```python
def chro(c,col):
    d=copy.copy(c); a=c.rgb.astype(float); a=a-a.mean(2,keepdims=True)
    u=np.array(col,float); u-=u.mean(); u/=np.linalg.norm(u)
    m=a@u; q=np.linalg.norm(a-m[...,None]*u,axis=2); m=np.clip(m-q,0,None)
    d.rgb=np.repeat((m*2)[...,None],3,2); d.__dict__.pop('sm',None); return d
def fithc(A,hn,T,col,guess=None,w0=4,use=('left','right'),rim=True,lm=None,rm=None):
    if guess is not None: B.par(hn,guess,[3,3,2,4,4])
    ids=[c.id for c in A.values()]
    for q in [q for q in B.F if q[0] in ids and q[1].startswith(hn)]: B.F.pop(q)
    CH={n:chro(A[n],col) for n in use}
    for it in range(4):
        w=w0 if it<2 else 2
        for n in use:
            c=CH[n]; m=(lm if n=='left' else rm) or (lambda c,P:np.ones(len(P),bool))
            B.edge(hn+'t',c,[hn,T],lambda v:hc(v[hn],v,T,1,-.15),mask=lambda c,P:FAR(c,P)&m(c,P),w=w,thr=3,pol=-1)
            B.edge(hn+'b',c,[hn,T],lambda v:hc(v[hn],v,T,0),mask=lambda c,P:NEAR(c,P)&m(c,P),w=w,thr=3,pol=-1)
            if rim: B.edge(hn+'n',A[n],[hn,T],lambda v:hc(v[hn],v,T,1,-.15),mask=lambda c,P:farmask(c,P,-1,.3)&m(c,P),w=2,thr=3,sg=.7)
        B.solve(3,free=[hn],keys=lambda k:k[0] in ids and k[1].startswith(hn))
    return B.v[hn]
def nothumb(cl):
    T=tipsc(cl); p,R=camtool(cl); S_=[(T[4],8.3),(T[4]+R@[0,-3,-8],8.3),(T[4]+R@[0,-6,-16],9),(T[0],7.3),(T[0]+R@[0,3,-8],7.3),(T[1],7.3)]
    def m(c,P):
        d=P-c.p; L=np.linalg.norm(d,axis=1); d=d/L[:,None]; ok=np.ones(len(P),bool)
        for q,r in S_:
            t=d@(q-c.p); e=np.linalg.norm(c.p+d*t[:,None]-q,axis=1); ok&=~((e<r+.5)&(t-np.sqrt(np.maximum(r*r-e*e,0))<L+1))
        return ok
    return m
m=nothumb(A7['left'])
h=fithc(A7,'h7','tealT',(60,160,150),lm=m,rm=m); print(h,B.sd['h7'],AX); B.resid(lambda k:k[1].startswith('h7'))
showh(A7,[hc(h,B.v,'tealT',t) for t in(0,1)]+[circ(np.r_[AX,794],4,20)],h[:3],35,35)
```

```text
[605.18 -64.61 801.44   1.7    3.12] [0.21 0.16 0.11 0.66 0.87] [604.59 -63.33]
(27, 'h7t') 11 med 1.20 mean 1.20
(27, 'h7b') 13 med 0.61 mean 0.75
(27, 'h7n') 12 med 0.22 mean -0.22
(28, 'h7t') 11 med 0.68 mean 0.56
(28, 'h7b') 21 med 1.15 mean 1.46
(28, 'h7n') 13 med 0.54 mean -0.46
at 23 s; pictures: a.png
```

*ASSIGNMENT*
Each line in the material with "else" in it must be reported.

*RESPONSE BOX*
        w=w0 if it<2 else 2
            c=CH[n]; m=(lm if n=='left' else rm) or (lambda c,P:np.ones(len(P),bool))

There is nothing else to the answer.